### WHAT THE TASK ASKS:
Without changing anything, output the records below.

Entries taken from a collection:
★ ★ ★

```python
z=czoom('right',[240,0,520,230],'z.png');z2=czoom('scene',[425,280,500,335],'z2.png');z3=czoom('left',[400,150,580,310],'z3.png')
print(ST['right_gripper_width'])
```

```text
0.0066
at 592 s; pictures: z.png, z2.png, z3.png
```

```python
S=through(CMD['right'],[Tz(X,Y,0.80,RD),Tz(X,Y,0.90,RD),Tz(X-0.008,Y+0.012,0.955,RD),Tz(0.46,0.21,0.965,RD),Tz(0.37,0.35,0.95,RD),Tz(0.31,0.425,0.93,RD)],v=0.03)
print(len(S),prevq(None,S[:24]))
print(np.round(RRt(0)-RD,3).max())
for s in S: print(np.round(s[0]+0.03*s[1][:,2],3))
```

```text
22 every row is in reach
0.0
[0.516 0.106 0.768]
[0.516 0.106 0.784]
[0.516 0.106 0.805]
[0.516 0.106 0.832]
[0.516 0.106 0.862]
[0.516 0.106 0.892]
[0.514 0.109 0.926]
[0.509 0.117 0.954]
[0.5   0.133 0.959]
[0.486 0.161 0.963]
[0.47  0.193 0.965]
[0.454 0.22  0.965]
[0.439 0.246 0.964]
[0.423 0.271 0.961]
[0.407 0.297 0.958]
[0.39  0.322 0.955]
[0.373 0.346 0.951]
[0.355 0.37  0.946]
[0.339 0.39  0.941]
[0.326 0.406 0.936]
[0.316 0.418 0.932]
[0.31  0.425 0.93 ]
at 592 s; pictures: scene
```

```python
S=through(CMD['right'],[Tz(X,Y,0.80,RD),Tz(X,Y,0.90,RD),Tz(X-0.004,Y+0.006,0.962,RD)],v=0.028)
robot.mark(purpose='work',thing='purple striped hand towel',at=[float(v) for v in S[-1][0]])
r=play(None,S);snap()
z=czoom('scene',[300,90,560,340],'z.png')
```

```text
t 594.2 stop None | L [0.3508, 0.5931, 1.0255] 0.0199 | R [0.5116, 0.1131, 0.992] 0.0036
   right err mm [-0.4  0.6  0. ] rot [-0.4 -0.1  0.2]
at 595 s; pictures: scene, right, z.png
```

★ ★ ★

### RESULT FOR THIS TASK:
```python
z=czoom('right',[240,0,520,230],'z.png');z2=czoom('scene',[425,280,500,335],'z2.png');z3=czoom('left',[400,150,580,310],'z3.png')
print(ST['right_gripper_width'])
```

```text
0.0066
at 592 s; pictures: z.png, z2.png, z3.png
```

```python
S=through(CMD['right'],[Tz(X,Y,0.80,RD),Tz(X,Y,0.90,RD),Tz(X-0.008,Y+0.012,0.955,RD),Tz(0.46,0.21,0.965,RD),Tz(0.37,0.35,0.95,RD),Tz(0.31,0.425,0.93,RD)],v=0.03)
print(len(S),prevq(None,S[:24]))
print(np.round(RRt(0)-RD,3).max())
for s in S: print(np.round(s[0]+0.03*s[1][:,2],3))
```

```text
22 every row is in reach
0.0
[0.516 0.106 0.768]
[0.516 0.106 0.784]
[0.516 0.106 0.805]
[0.516 0.106 0.832]
[0.516 0.106 0.862]
[0.516 0.106 0.892]
[0.514 0.109 0.926]
[0.509 0.117 0.954]
[0.5   0.133 0.959]
[0.486 0.161 0.963]
[0.47  0.193 0.965]
[0.454 0.22  0.965]
[0.439 0.246 0.964]
[0.423 0.271 0.961]
[0.407 0.297 0.958]
[0.39  0.322 0.955]
[0.373 0.346 0.951]
[0.355 0.37  0.946]
[0.339 0.39  0.941]
[0.326 0.406 0.936]
[0.316 0.418 0.932]
[0.31  0.425 0.93 ]
at 592 s; pictures: scene
```

```python
S=through(CMD['right'],[Tz(X,Y,0.80,RD),Tz(X,Y,0.90,RD),Tz(X-0.004,Y+0.006,0.962,RD)],v=0.028)
robot.mark(purpose='work',thing='purple striped hand towel',at=[float(v) for v in S[-1][0]])
r=play(None,S);snap()
z=czoom('scene',[300,90,560,340],'z.png')
```

```text
t 594.2 stop None | L [0.3508, 0.5931, 1.0255] 0.0199 | R [0.5116, 0.1131, 0.992] 0.0036
   right err mm [-0.4  0.6  0. ] rot [-0.4 -0.1  0.2]
at 595 s; pictures: scene, right, z.png
```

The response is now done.